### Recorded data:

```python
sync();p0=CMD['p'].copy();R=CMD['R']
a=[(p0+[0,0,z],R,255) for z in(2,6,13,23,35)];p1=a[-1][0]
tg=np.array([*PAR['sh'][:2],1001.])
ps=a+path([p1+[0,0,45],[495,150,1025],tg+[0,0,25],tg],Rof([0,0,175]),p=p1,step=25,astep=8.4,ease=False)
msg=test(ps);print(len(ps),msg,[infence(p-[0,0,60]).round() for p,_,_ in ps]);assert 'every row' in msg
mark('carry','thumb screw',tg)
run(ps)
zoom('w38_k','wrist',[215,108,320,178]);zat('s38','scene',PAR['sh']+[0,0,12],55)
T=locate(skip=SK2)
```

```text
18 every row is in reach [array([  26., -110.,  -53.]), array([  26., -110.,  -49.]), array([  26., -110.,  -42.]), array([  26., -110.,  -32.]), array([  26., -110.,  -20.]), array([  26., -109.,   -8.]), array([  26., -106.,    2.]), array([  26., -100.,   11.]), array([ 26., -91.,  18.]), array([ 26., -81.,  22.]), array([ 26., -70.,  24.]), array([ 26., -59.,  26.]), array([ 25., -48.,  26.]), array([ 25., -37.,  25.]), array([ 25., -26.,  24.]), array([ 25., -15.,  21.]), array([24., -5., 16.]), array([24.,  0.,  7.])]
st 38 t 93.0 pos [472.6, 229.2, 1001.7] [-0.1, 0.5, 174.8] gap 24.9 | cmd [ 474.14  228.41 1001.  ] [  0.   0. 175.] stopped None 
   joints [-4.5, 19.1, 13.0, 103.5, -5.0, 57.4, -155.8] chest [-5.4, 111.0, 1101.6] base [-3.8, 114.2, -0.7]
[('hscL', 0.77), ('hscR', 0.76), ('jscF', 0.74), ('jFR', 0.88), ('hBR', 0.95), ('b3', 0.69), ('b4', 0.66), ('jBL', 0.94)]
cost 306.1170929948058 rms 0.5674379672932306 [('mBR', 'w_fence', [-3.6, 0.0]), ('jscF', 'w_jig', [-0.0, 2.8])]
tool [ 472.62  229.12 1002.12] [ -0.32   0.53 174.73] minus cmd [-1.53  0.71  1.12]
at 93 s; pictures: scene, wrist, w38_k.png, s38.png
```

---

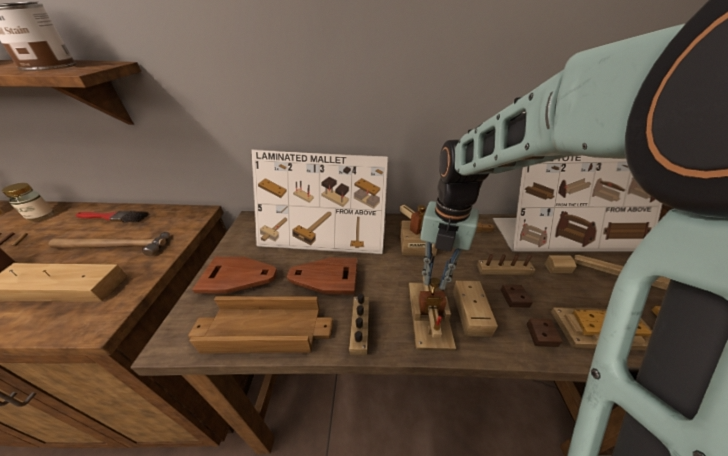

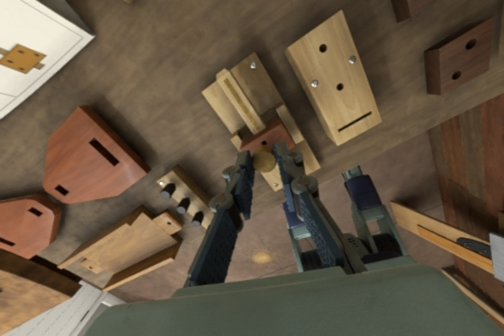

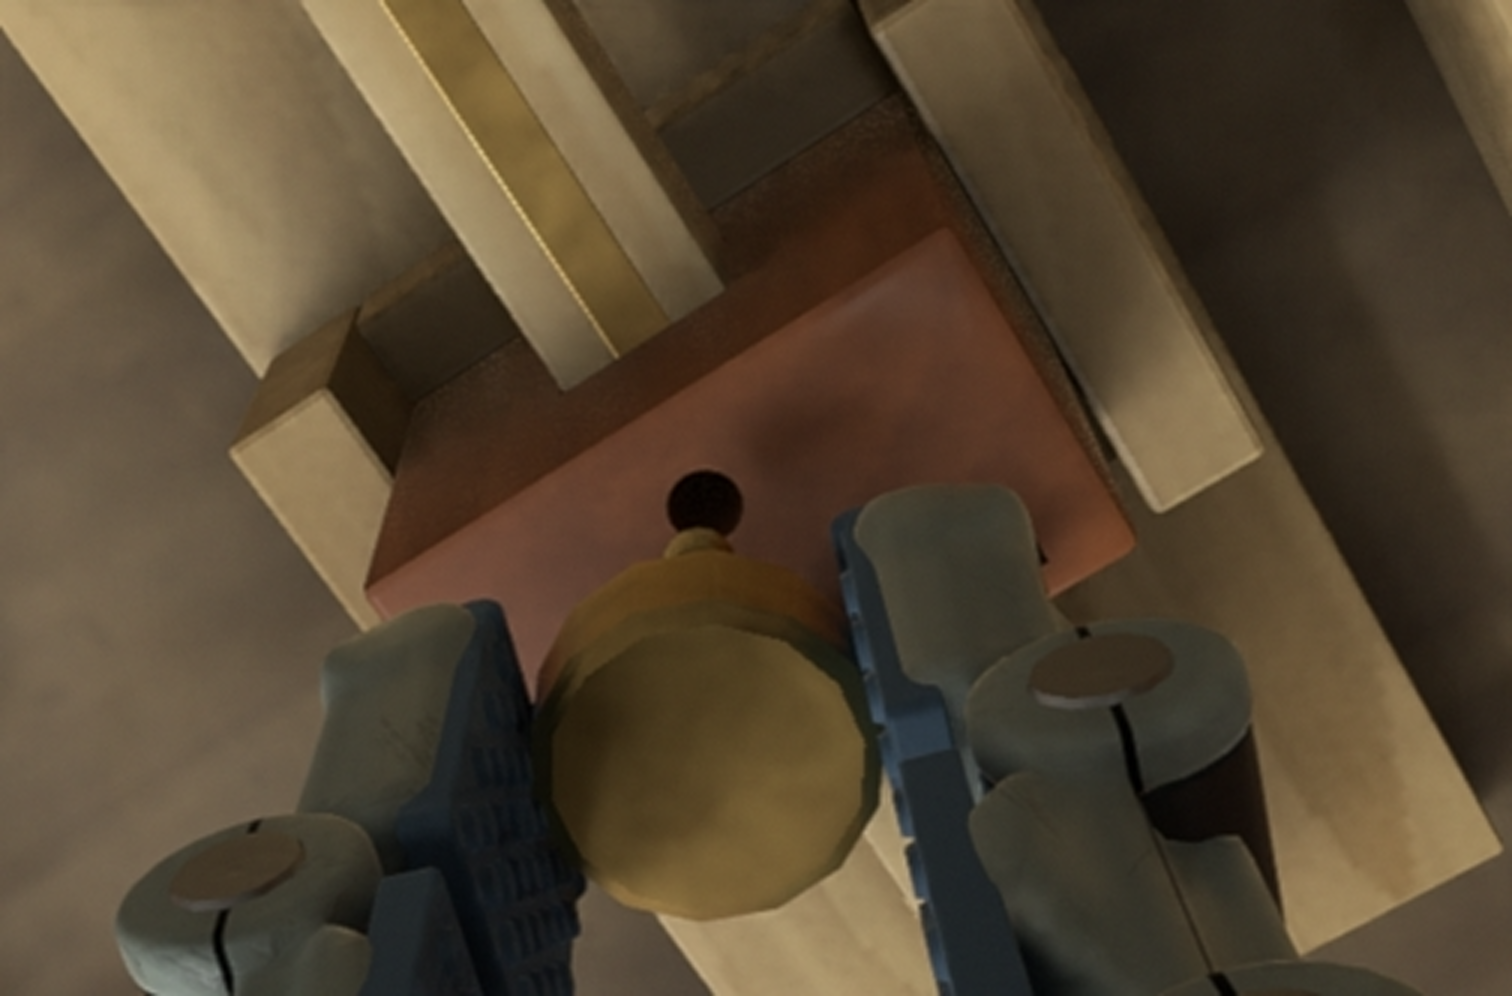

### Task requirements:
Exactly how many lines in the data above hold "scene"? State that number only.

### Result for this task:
2